Interpretive Summary: Soil erosion has a detrimental impact on land productivity and environment. Slope length and steepness are important factors influencing soil erosion. On strip cropped fields, sediment redistributed along slopes by erosion and deposition may change slope steepness over time and thus affect subsequent soil erosion. However, current erosion prediction models do not address this issue. To fix this, we wrote a computer program to update the slope description for the Water Erosion Prediction Project (WEPP) erosion model that reflects predicted detachment and deposition. We found that updating the slope profile reduced erosion prediction by 25% during the last half of a 8-yr simulation period of a cropped field with three 1.5-m grass strips that initially had a 7% slope, 80-m long. We concluded that slope profile changes can have a significant impact on future soil erosion and that long-term conservation planning will be improved by using our tool to account for these changes.

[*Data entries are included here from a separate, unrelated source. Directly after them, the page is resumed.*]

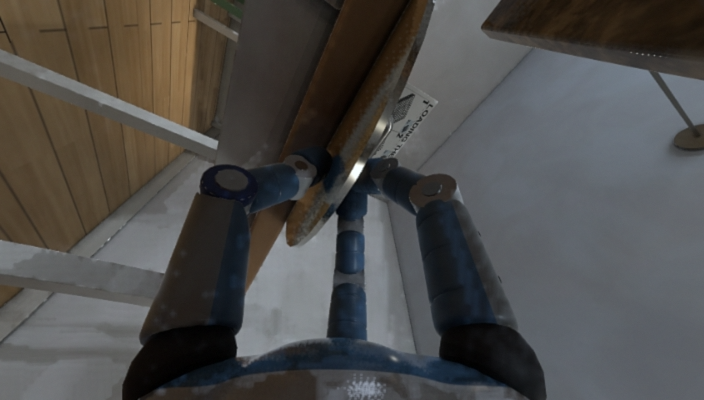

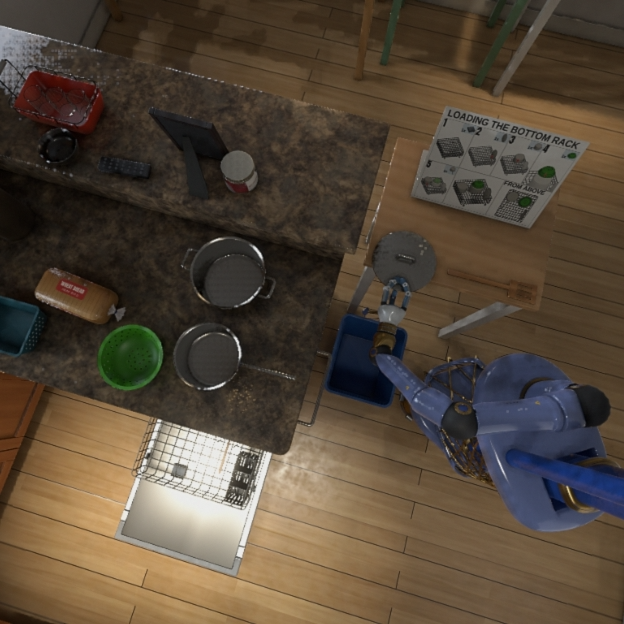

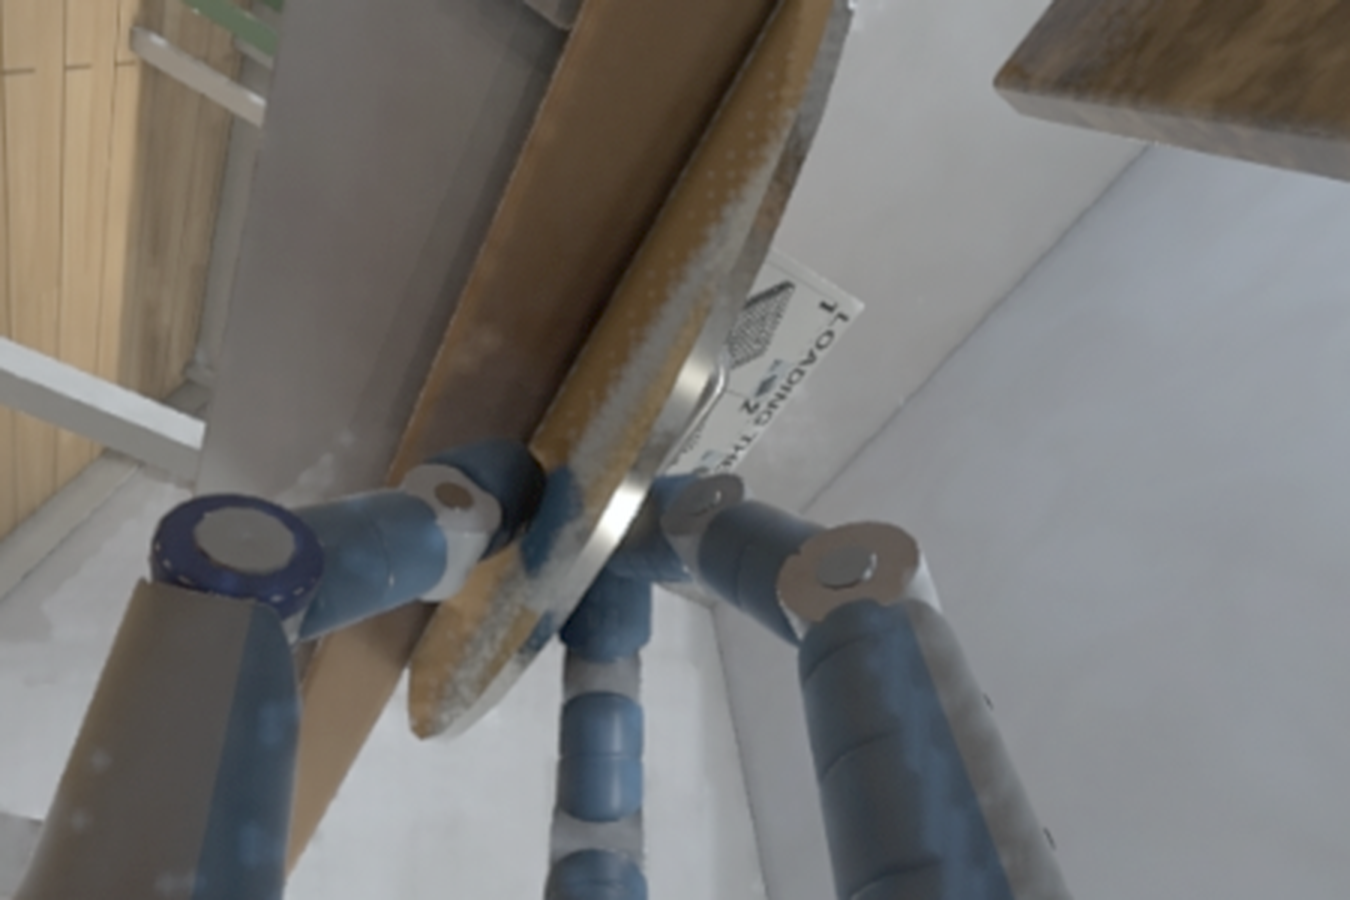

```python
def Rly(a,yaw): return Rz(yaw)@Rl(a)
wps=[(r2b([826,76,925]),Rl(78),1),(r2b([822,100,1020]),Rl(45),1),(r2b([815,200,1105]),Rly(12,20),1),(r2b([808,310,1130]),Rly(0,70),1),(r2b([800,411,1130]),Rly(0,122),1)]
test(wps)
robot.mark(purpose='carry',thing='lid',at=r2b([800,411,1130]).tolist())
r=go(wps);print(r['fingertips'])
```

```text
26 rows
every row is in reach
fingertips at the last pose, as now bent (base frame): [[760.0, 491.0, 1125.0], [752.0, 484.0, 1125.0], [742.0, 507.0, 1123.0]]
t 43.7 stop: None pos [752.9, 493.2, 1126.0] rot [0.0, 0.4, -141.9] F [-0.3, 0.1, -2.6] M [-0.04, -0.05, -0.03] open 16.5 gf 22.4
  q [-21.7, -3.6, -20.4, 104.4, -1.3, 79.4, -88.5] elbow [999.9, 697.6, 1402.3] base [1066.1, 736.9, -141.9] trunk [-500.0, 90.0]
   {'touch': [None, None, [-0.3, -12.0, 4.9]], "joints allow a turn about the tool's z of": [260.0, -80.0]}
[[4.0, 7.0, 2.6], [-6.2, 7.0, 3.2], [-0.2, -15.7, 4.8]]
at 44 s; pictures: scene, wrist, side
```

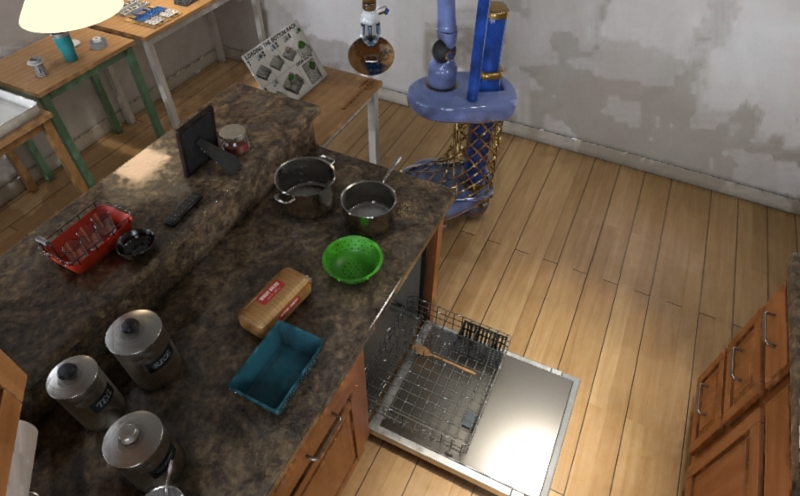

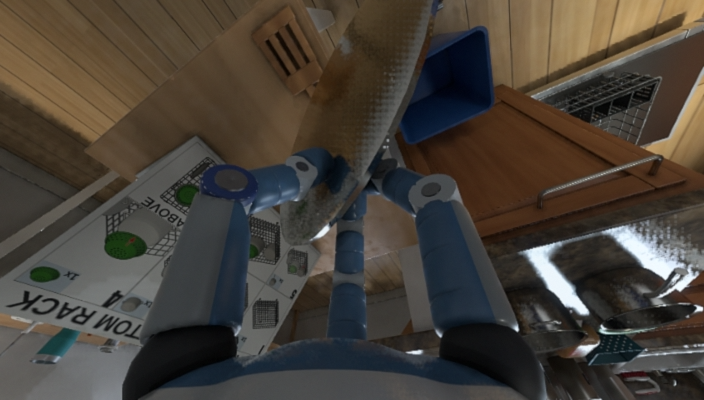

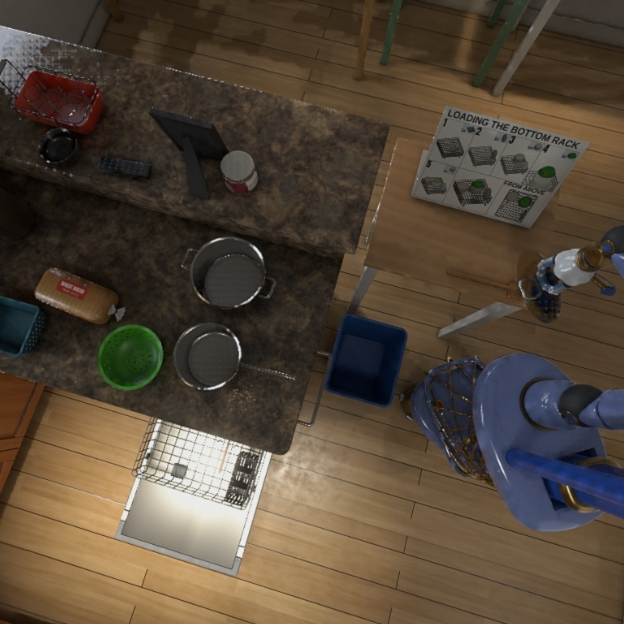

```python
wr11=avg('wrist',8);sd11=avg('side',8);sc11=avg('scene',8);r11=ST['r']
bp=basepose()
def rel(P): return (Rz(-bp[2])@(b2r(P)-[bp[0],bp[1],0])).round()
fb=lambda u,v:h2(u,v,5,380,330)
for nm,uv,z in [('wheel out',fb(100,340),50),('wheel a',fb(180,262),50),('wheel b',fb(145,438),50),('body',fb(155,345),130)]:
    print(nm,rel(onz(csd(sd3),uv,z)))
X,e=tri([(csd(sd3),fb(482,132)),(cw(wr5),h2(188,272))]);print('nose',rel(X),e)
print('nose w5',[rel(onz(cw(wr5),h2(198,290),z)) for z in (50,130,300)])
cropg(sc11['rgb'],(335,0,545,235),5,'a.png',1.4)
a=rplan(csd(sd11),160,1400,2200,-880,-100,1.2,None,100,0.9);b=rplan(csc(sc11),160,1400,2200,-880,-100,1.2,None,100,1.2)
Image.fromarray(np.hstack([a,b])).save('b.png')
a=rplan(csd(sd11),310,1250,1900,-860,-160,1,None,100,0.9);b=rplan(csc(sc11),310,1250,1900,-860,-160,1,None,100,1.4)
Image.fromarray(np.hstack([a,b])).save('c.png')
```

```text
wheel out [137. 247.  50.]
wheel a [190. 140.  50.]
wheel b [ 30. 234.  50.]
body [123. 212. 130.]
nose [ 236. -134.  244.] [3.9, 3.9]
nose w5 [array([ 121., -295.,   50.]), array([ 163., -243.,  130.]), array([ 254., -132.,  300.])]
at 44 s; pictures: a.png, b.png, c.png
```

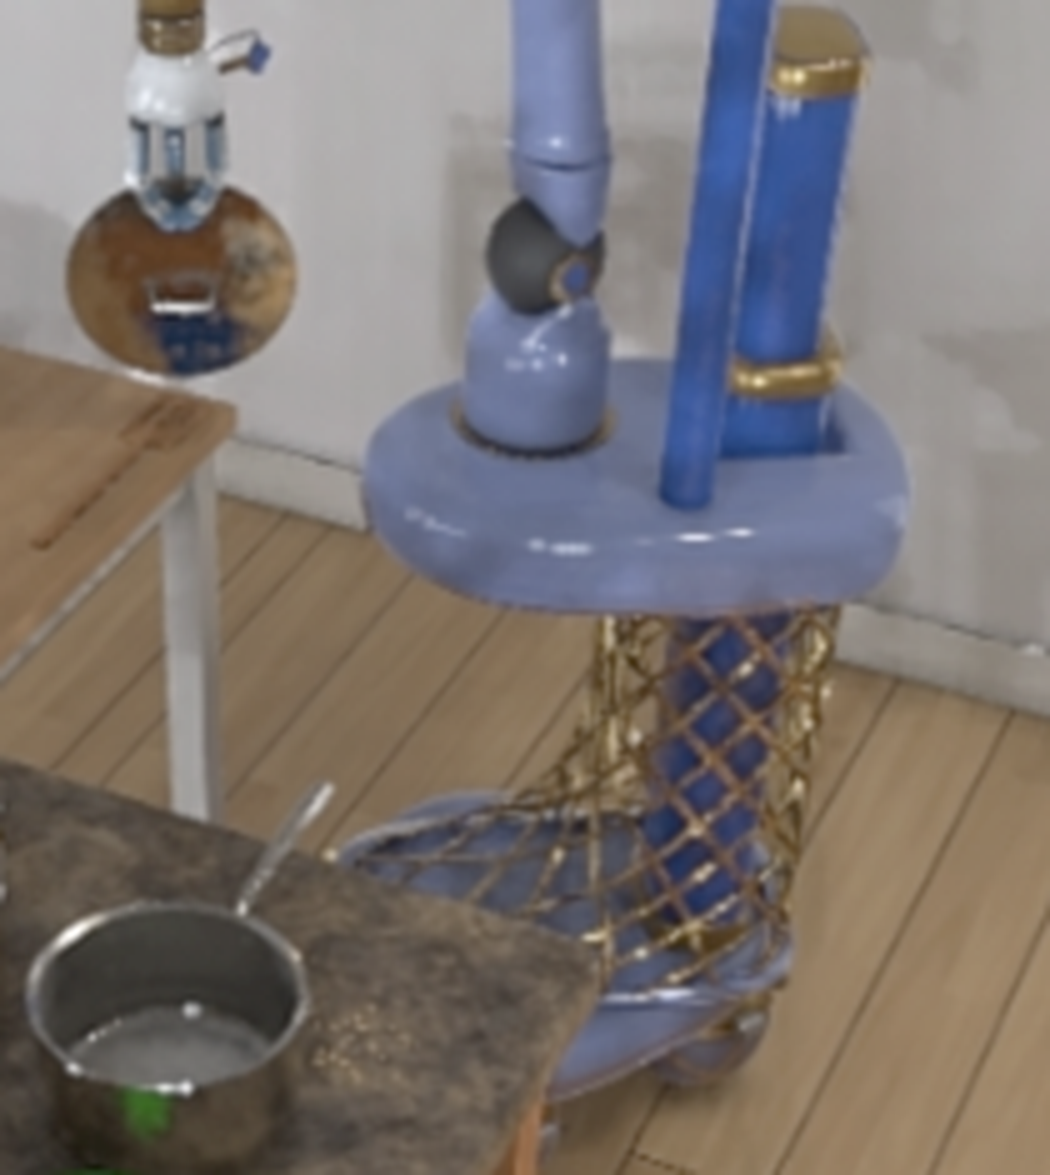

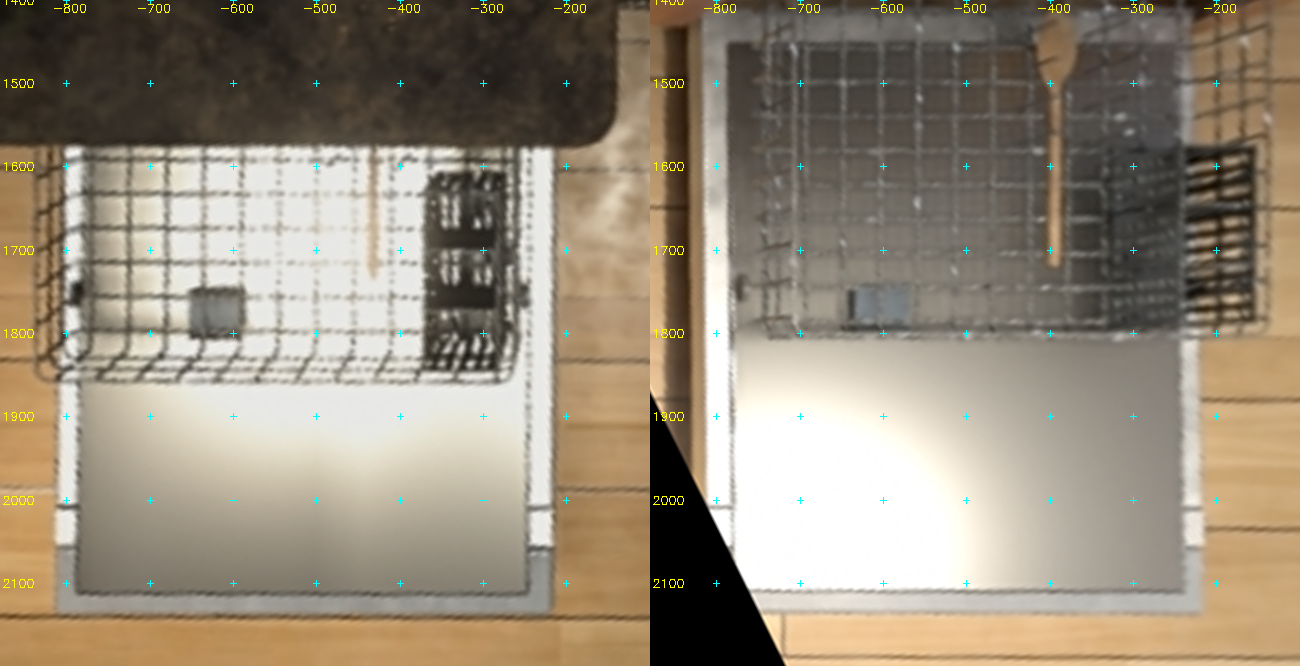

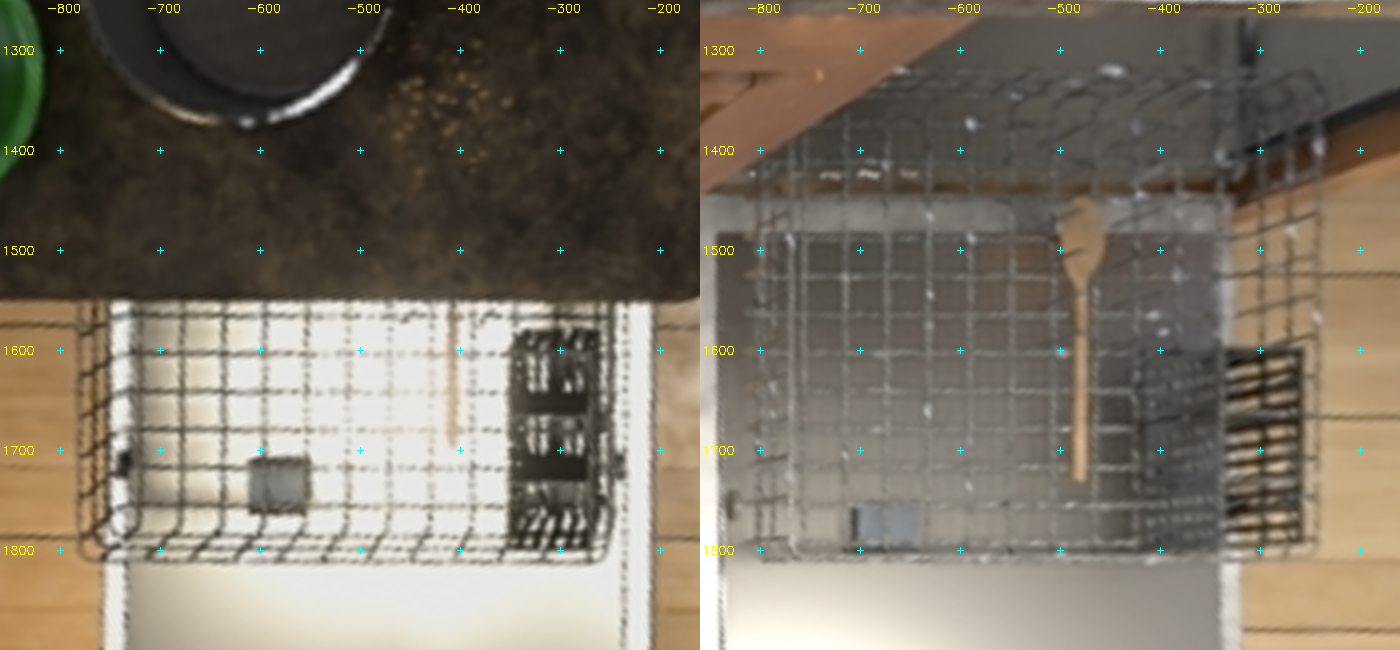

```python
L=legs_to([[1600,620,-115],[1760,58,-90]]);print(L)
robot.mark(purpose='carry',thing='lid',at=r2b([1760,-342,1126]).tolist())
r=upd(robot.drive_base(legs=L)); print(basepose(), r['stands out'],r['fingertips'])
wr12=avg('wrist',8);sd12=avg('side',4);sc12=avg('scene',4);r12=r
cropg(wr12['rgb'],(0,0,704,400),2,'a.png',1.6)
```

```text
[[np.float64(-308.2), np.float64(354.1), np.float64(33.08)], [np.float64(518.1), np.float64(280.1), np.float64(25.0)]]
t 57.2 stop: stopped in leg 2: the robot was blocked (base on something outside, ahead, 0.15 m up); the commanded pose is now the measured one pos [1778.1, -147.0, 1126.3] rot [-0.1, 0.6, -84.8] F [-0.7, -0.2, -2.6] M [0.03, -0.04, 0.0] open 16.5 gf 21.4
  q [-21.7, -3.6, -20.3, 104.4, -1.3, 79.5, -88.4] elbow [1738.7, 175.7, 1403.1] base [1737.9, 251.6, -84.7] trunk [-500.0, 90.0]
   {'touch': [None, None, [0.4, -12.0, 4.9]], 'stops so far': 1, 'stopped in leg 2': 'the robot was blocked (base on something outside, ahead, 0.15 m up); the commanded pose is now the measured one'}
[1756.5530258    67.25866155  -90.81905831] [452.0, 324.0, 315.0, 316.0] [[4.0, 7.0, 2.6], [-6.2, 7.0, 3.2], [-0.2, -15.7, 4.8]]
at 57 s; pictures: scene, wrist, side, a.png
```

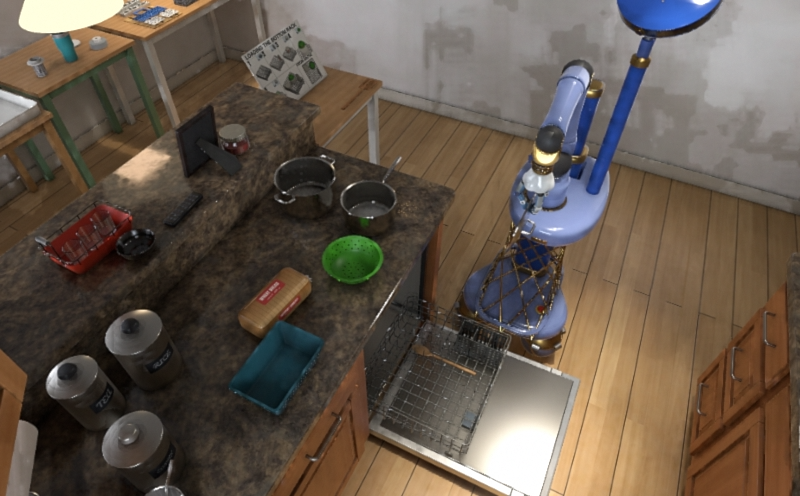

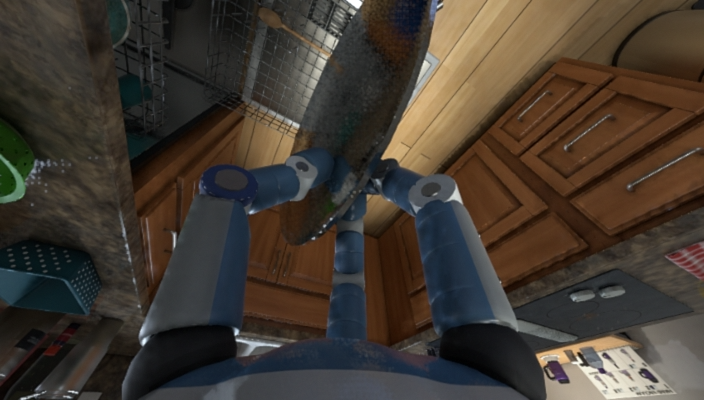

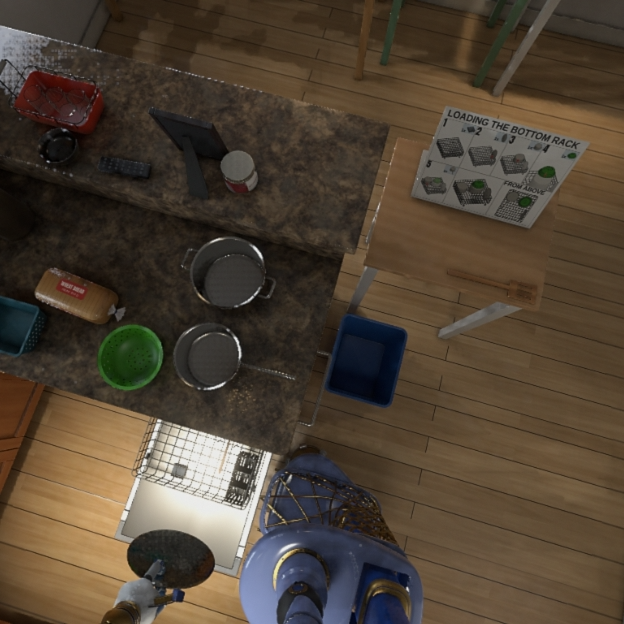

Technical Abstract: The Water Erosion Prediction Project (WEPP) is a process-based continuous simulation erosion prediction model. However, WEPP currently assumes a fixed soil surface topography, which does not change due to predicted detachment and/or deposition through a simulation period. While this approach might be satisfactory for slopes with uniform management, we hypothesized that long-term erosion predictions could be seriously altered by modifications of profiles having non-uniform slope, soil, and management properties. In this study, a computer program was written to update the input slope file for WEPP on a selected time. Currently, WEPP creates an output soil loss summary file that contains horizontal distance, elevation, erosion, and deposition at 100 points for each hillslope element. The slope updating program uses this output file as input. Sediment is redistributed above and in the grass hedges according to actual deposition patterns obtained by flume simulation and field survey observation. A new slope profile is then calculated based on the new elevations and exported to a file in a format which could be used directly by the WEPP model in subsequent erosion simulations. Results showed that updating slope profile for a uniform slope without grass hedge changed runoff and soil loss simulation only about 1%. However, for the slope with three grass hedges, updating slope file resulted in over 25% difference in erosion prediction during the last half of the simulation period. This demonstrates the need for profile updating for long term conservation planning on non-uniform slopes.